L. Owei2, K. Dumon3, R. Kelz3, D. T. Dempsey3, N. Williams4 2University Of Pennsylvania,Department Of Surgery,Philadelphia, PA, USA 3University Of Pennsylvania,Department Of Surgery, Perelman School Of Medicine,Philadelphia, PA, USA 4University Of Pennsylvania,Division Of Surgical Education, Department Of Surgery, Perelman School Of Medicine,Philadelphia, PA, USA 1Hospital Of The University Of Pennsylvania,Philadelphia, PA, USA
Introduction:
Recent studies have been inconclusive about whether the degree of obesity is an independent risk factor for adverse outcomes following ventral hernia repair (VHR). This study aims to elucidate the influence of BMI class on complications in open VHR.
Methods:
A retrospective analysis was conducted using data from the American College of Surgeons National Surgical Quality Improvement Program (NSQIP) database from 2005 to 2015. Univariate analyses, namely the Chi-square test for categorical variables and ANOVA for continuous variables, were used to examine the association between BMI class and patient characteristics, comorbidities, re-operation, and risk of perioperative complication. Logistic regression was also used to assess the risk of complication by BMI class with adjustment for potential confounders. All analyses included the entire cohort.
Results:
Of the 19,145 patients who underwent VHR between 2005 and 2015, 53.6% were obese. When stratified by BMI class, we found significant differences in age, gender, race, comorbidities (p < 0.001 for all). In the cohort, 65 patients (0.3%) lost > 10% of their body weight in the 6 months prior to surgery. The average operating time was 80.1 minutes. Higher BMI class was significantly associated with increased mean operating time (p < 0.001). Unplanned re-operation occurred in only 0.98% and eight patients died within 30 days of surgery; however, neither of these outcomes were significantly associated with BMI class.

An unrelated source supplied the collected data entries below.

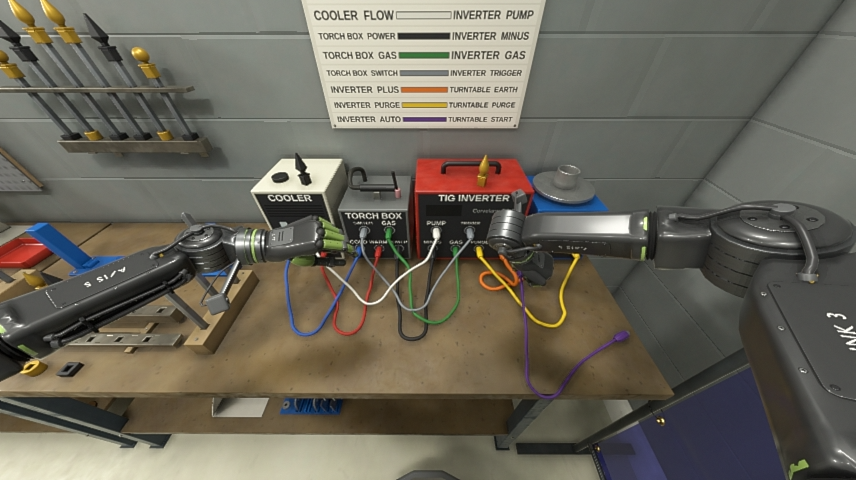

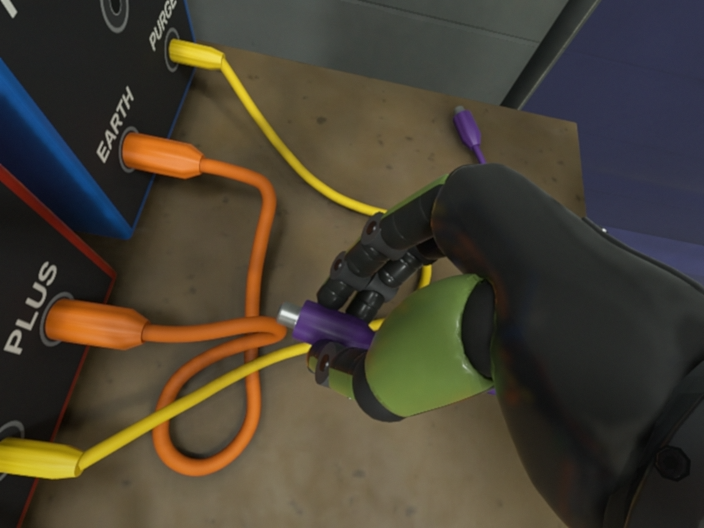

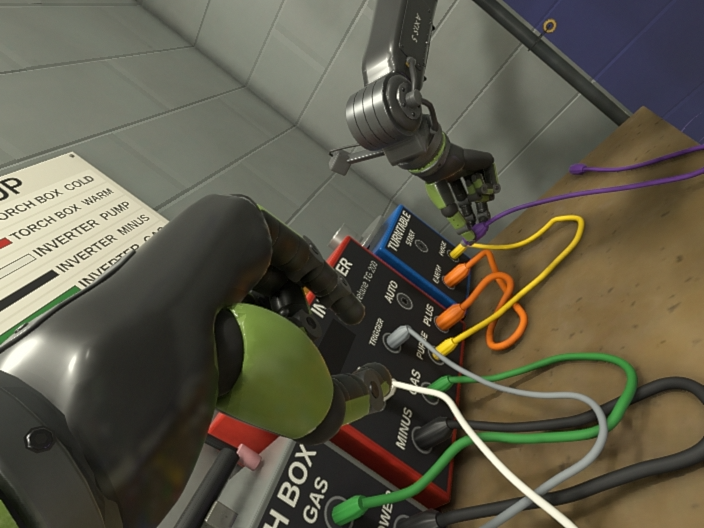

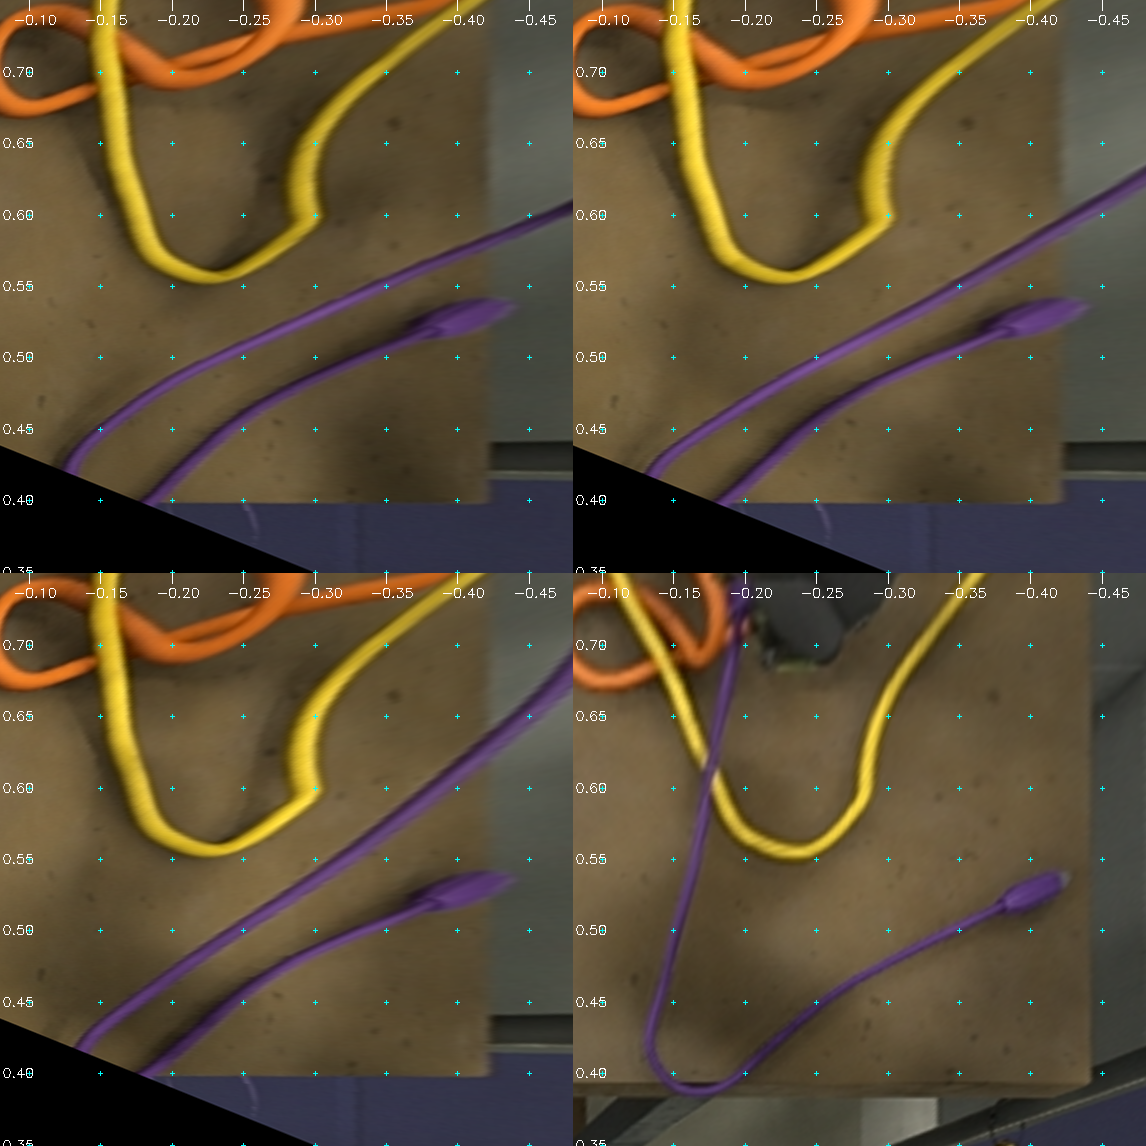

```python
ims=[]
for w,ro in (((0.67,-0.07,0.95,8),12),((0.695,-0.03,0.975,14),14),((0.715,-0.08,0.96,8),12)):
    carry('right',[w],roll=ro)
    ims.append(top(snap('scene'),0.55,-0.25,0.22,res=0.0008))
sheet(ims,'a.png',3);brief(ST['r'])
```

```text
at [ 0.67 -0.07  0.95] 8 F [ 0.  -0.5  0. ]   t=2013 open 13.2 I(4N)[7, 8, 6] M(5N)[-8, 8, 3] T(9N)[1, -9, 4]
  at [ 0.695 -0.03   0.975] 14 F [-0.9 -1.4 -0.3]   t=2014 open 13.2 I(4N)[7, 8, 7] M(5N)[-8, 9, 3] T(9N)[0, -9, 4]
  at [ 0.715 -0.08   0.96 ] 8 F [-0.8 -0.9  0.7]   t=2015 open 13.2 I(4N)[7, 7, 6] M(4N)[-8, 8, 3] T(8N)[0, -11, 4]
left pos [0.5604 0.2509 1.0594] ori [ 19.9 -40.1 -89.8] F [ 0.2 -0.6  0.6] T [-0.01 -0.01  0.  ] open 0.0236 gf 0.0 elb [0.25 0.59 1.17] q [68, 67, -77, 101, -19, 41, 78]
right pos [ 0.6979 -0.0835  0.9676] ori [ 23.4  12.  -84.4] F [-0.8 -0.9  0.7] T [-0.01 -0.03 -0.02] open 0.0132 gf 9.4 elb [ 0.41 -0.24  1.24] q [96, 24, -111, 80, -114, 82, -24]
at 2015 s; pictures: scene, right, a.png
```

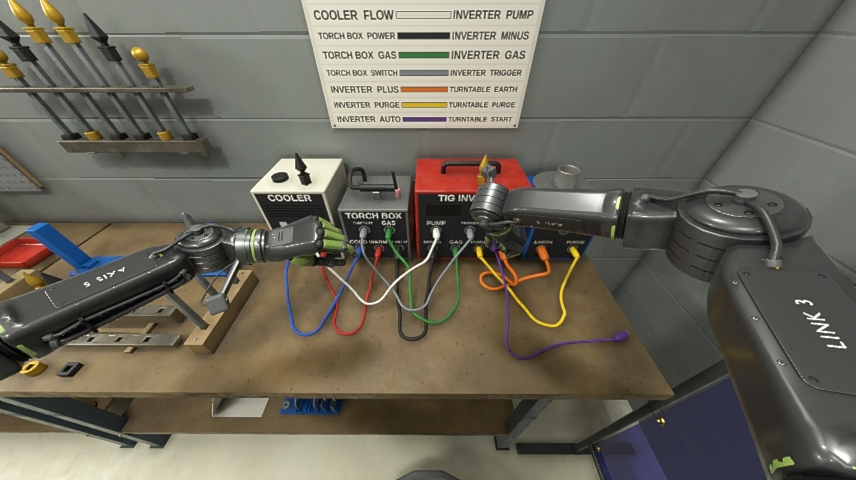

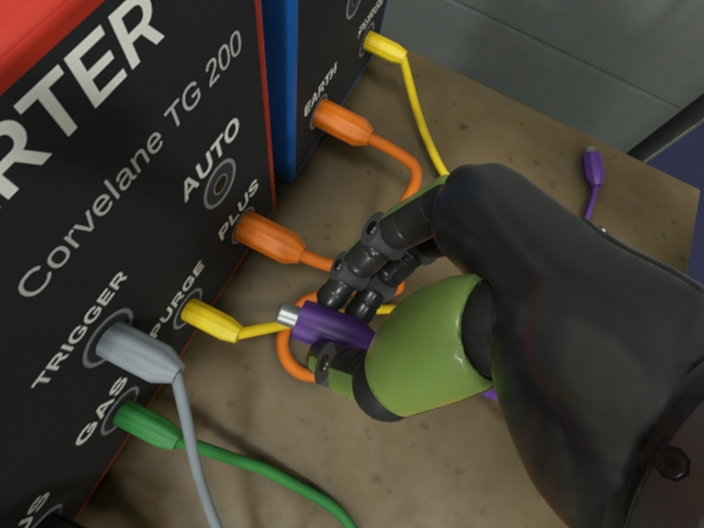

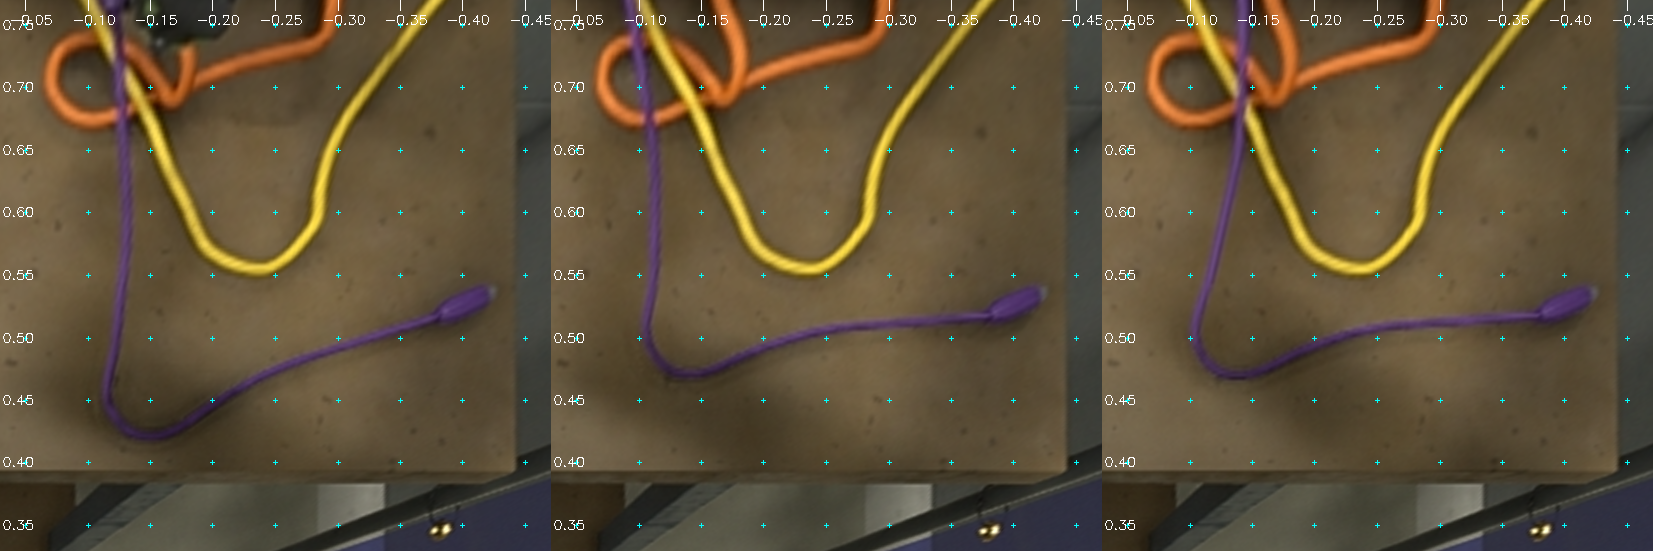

In contrast, all other complications (surgical, medical and respiratory) were significantly associated with BMI class (p < 0.0001). This association remained even after adjusting for age, sex, race and comorbidities. Patients with a BMI > or equal to 30 kg/m2 were found to be significantly more likely to have a complication compared to patients with BMIs < or equal to 25kg/m2 (Table 1). This risk of complications further increased with increasing BMI class.
Conclusion:
Being in a higher BMI class is a risk factor for surgical, medical and respiratory complications after VHR. Moreover, patients with BMIs > 40kg/m2 have 2.38 times greater risk for complications, with the odds ratio increasing with increasing BMI class. As only 0.3% of patients were able to lose > 10% of their body weight preoperatively, our findings suggest that bariatric surgery prior to VHR might be considered for patients with BMIs > 40kg/m2 to reduce their risk of complications.